I have read the whole “I am the true vine…” passage probably 50 times. I have read it so many times that I have kind of become numb to the idea behind it. Which is why I only recently noticed that last part. “Every branch in me that does not bear fruit he takes away, and every branch that does bear fruit he prunes, that it may bear more fruit.

I guess I thought it was “Every branch that does not bear fruit he takes away, and every branch that does bear fruit is good. He lets them do their thing because you know, fruit is fruit. I’m going keto anyway.”

I hope you liked the JSV version. But seriously, I only recently noticed that even the branches that DO bear fruit still have to get pruned. I feel that as Christians we get caught up in the idea that just as long as we aren’t cheating on our spouse, lying to our family, or murdering anyone that everything we do is amazing. Let me clarify, I do believe God works through his people. But, one of the ways he works through us is by pruning even some of the things we see as “good” to make way for his “great”.

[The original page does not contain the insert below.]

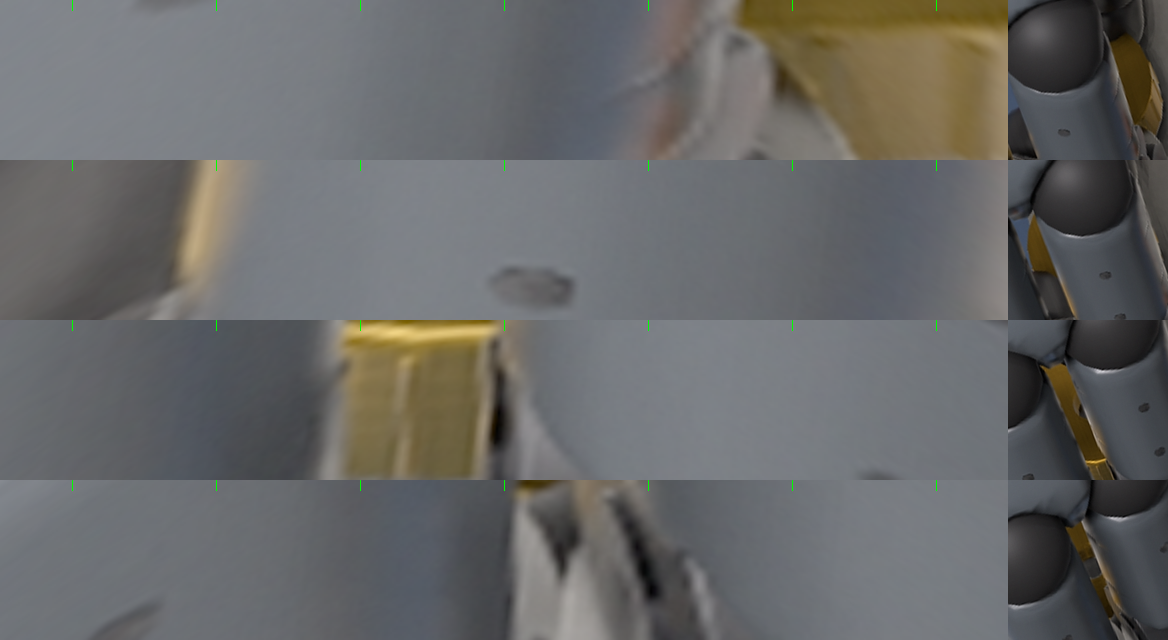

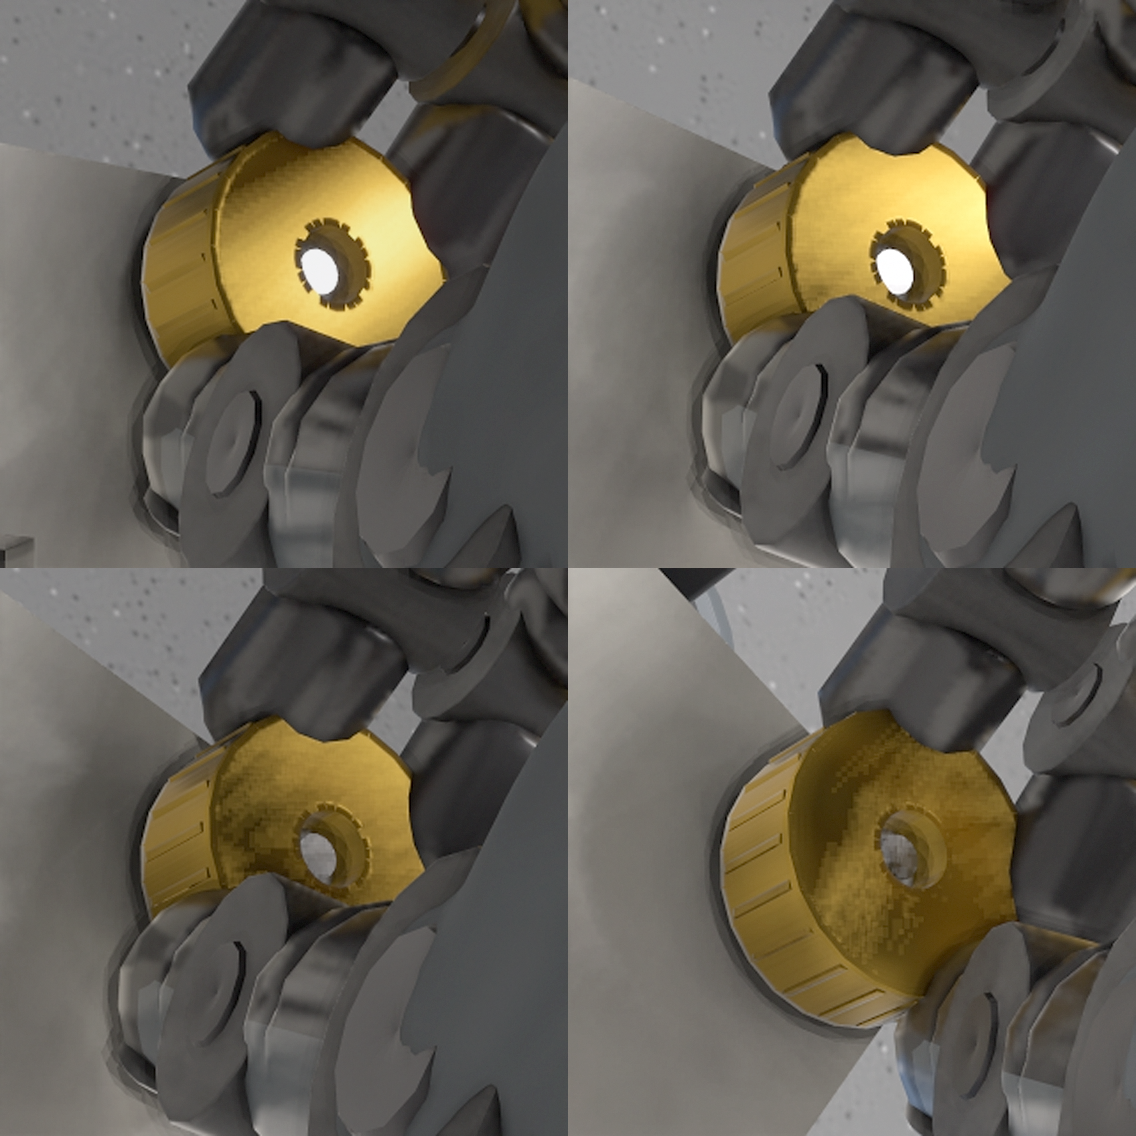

Like for me, God is showing me the ideas that I had (that I thought were the most important parts of me and my identity) were false and replacing them with the truth that is Jesus. He’s showing me that even some of the things I considered “good” about myself can become bad when I allow my identity to become consumed with them. And as much as I’d like to talk about all my spiritual baggage/convictions/good fruit that needs to be pruned to allow more fruit to grow, that is a whole nother blog post that I would like to share with y’all, but not quite yet.

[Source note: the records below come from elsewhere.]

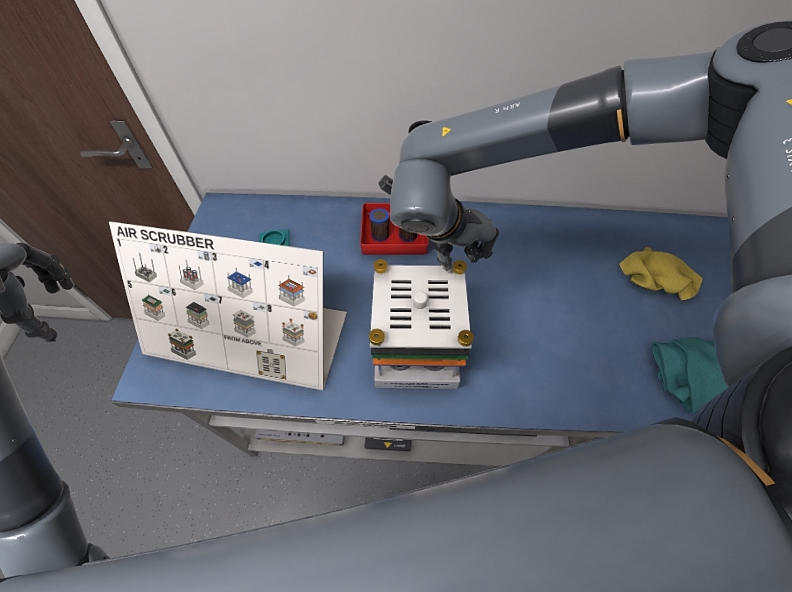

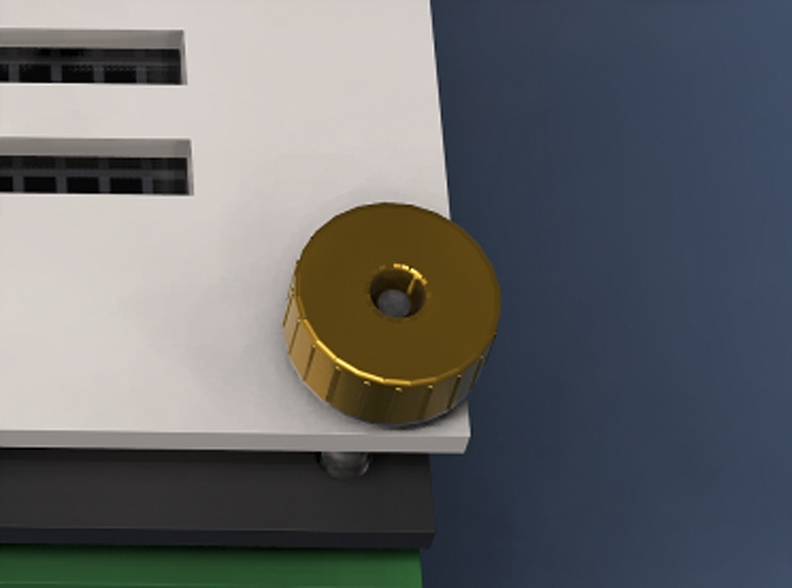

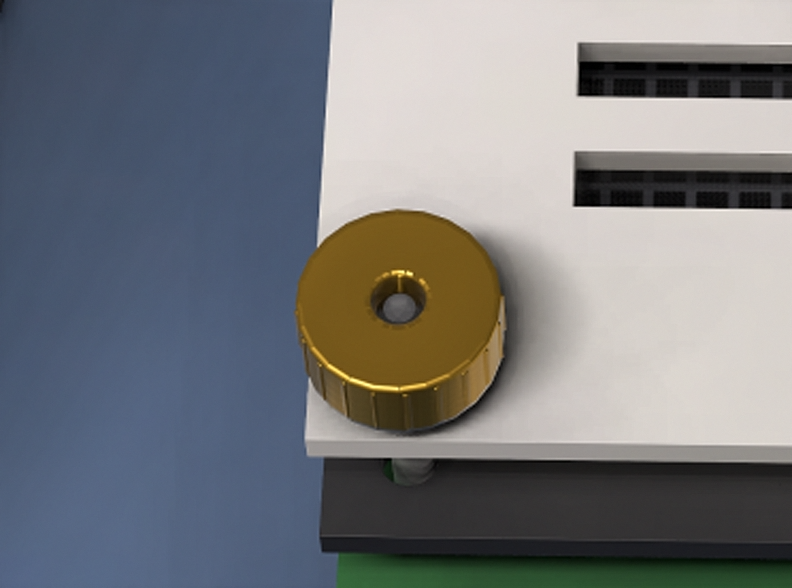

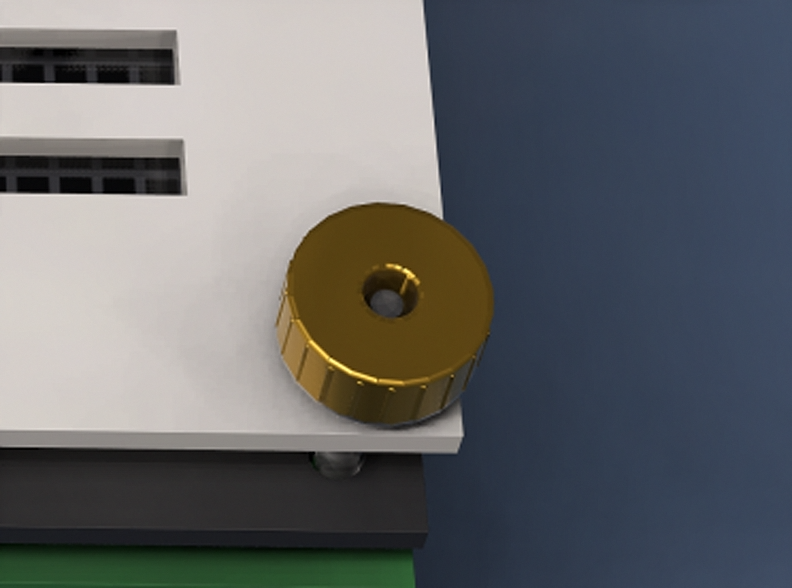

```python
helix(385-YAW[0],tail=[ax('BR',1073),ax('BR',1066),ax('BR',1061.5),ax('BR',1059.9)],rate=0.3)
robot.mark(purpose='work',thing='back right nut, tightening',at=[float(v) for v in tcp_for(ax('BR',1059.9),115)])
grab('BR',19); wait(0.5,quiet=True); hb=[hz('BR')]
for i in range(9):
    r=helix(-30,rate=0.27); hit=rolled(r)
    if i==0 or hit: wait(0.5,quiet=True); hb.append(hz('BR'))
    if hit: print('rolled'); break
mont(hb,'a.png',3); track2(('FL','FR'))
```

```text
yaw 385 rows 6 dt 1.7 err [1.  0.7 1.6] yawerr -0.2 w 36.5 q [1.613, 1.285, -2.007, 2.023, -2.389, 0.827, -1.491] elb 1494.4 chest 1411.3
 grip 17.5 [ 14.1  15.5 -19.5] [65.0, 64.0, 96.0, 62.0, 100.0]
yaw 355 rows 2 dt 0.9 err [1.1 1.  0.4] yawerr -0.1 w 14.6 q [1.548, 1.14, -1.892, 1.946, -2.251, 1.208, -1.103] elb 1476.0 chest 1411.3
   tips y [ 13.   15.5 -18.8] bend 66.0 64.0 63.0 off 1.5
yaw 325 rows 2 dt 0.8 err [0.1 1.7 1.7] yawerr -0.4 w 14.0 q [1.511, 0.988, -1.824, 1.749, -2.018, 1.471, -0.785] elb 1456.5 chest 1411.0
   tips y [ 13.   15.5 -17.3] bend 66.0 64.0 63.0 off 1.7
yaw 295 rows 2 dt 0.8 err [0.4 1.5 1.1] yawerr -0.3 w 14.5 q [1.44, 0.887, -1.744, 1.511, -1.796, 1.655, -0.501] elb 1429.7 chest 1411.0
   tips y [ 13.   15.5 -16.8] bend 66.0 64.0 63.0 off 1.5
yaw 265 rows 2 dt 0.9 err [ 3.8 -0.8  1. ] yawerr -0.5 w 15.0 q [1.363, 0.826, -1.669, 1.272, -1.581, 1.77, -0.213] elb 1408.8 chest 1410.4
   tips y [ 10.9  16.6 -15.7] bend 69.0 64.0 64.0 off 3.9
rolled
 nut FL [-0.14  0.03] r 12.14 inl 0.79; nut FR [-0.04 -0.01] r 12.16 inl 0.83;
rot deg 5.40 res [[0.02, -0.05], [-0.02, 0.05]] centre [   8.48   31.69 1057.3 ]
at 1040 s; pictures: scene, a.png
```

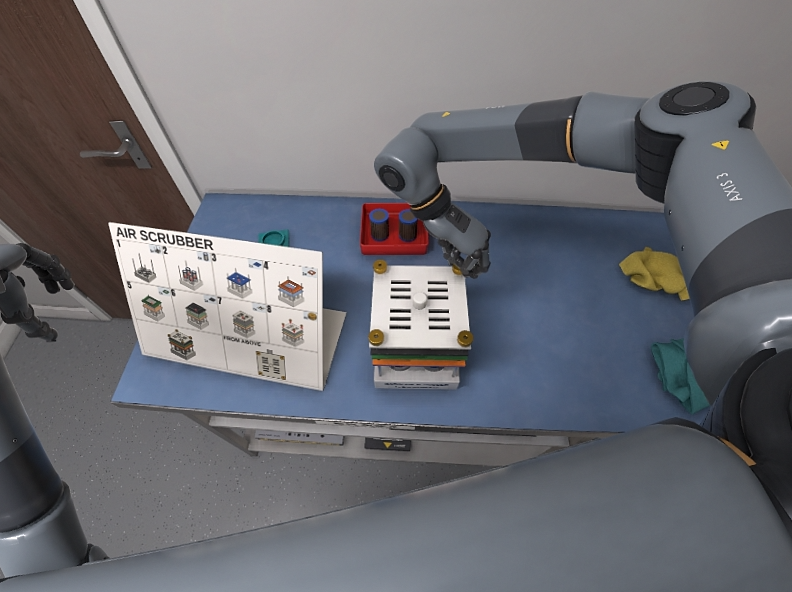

So with all of that being said, God is working in you. Sometimes you don’t understand what he is doing. Sometimes all we see are the kitchen shears and staples and we forget what could happen if we don’t get rid of the rotted limbs or if we don’t put our heads back together. Pruning can be awkward, uncomfortable, and sometimes even painful, but there is a reason for the pain. Our Father does not want us to get by and sit on the patio surviving off water from 3 weeks prior. He wants us to live and thrive and do great things in his name.